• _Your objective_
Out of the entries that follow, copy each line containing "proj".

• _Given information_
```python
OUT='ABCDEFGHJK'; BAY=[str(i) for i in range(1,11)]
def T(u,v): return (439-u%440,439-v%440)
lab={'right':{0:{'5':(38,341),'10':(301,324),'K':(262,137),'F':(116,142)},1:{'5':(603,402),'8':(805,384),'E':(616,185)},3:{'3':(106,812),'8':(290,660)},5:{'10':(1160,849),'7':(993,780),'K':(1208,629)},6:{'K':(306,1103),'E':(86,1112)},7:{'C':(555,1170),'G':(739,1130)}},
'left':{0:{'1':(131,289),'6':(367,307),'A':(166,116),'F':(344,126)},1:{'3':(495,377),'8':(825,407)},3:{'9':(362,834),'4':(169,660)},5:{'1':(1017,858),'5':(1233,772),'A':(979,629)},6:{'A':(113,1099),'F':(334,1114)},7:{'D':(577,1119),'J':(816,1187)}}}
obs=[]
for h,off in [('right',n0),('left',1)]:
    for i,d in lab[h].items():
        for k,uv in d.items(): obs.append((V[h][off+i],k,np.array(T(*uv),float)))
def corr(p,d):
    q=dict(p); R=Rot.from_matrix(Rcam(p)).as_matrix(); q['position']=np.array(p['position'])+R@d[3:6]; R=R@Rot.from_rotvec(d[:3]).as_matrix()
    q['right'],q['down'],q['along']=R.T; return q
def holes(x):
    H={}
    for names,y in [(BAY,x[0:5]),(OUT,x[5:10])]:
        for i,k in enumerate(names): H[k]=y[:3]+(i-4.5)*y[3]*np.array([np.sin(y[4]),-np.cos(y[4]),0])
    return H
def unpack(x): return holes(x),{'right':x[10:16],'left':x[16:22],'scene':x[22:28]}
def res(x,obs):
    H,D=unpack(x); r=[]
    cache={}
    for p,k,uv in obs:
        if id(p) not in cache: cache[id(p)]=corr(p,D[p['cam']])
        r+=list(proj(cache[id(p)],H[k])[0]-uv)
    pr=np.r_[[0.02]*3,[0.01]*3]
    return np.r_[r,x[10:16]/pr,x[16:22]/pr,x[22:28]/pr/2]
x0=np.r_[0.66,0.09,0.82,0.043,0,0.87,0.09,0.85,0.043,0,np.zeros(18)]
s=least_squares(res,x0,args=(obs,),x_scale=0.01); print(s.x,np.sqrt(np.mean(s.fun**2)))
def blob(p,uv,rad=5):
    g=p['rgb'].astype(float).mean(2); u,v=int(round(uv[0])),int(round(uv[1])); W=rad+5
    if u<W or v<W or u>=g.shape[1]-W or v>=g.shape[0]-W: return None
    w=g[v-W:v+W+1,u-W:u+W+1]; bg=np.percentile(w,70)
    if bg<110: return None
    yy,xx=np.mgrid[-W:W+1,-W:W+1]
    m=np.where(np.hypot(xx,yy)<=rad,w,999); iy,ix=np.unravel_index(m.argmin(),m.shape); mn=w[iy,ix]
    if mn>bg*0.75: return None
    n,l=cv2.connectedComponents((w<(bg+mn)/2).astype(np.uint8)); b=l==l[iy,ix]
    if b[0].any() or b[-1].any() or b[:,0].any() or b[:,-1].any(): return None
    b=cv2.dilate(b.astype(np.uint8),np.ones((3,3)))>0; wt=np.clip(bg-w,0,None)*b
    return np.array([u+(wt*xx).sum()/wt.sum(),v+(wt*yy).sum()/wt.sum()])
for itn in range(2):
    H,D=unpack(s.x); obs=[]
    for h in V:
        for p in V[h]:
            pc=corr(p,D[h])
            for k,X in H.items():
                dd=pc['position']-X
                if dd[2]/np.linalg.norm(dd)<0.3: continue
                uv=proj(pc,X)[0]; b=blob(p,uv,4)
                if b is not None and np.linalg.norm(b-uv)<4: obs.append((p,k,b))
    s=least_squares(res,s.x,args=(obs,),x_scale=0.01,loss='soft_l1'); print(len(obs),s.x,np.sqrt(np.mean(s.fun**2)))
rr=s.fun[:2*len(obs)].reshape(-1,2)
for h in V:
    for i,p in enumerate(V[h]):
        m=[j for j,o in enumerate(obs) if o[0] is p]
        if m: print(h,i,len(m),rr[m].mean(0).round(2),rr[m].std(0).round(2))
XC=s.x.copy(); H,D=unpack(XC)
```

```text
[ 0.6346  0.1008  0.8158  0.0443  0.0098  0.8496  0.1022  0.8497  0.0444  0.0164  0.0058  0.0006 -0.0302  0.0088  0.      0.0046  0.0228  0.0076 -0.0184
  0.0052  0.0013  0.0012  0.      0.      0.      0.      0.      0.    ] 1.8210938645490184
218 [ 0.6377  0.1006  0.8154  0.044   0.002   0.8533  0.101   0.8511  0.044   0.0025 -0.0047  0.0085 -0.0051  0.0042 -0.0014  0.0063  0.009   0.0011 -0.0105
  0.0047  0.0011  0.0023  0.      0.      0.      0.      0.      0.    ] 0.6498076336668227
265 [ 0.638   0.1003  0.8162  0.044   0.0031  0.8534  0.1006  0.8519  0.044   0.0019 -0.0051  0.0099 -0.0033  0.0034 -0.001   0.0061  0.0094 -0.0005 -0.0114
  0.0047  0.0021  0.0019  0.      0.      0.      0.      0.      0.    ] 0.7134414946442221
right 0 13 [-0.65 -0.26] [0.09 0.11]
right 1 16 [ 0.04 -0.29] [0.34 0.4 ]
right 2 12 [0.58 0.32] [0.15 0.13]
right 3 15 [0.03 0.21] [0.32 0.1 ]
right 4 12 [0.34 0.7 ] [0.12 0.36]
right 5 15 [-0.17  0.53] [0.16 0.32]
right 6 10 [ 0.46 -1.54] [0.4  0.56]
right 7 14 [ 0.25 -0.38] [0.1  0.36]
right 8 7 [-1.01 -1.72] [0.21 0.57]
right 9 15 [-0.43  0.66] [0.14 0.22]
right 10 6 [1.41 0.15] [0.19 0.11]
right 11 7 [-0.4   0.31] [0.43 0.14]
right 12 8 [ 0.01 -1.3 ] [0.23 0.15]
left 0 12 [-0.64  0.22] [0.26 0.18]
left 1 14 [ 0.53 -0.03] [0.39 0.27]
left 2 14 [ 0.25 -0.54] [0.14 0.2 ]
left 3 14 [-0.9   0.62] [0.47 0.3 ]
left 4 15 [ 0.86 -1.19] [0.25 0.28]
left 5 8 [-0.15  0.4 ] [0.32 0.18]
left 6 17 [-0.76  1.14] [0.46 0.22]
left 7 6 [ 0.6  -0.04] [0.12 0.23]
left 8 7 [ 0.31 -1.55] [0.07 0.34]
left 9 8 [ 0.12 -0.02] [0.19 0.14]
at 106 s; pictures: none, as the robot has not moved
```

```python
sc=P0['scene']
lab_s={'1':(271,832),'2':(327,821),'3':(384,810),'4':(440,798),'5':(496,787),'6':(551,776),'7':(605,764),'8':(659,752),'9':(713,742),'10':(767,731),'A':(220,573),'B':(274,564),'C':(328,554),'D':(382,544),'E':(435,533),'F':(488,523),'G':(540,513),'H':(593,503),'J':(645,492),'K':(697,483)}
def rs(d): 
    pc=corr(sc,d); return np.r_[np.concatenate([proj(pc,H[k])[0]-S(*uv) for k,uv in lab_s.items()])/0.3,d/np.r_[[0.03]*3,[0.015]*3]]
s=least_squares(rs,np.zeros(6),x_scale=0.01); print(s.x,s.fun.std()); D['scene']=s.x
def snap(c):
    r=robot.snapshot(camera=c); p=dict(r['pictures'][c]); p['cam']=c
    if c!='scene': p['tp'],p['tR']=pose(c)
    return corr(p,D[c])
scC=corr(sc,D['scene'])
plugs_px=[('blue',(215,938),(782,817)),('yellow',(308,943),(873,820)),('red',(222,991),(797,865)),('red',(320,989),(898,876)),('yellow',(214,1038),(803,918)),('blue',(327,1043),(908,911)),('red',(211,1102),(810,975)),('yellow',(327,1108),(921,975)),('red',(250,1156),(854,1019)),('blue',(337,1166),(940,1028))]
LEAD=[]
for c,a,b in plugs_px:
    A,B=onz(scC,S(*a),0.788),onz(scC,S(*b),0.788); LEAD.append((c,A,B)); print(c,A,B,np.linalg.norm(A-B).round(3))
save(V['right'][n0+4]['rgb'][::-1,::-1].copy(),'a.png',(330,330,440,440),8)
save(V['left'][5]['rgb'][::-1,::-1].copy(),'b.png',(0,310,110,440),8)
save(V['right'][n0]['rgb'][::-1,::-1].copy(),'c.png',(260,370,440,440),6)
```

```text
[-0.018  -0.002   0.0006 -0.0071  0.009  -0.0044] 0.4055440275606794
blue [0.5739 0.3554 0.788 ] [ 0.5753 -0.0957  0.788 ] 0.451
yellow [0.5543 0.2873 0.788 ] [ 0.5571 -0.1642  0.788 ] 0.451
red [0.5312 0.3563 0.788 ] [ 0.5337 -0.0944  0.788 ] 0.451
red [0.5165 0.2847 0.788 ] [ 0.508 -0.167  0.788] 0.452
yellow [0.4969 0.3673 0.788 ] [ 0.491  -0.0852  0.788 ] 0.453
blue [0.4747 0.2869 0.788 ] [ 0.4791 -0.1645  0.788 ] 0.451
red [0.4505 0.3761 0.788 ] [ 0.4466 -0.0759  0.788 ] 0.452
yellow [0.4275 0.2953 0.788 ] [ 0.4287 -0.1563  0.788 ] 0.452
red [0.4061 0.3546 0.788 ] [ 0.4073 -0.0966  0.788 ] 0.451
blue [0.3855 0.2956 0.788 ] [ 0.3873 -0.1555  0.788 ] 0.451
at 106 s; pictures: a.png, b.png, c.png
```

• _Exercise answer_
        r+=list(proj(cache[id(p)],H[k])[0]-uv)
                uv=proj(pc,X)[0]; b=blob(p,uv,4)
    pc=corr(sc,d); return np.r_[np.concatenate([proj(pc,H[k])[0]-S(*uv) for k,uv in lab_s.items()])/0.3,d/np.r_[[0.03]*3,[0.015]*3]]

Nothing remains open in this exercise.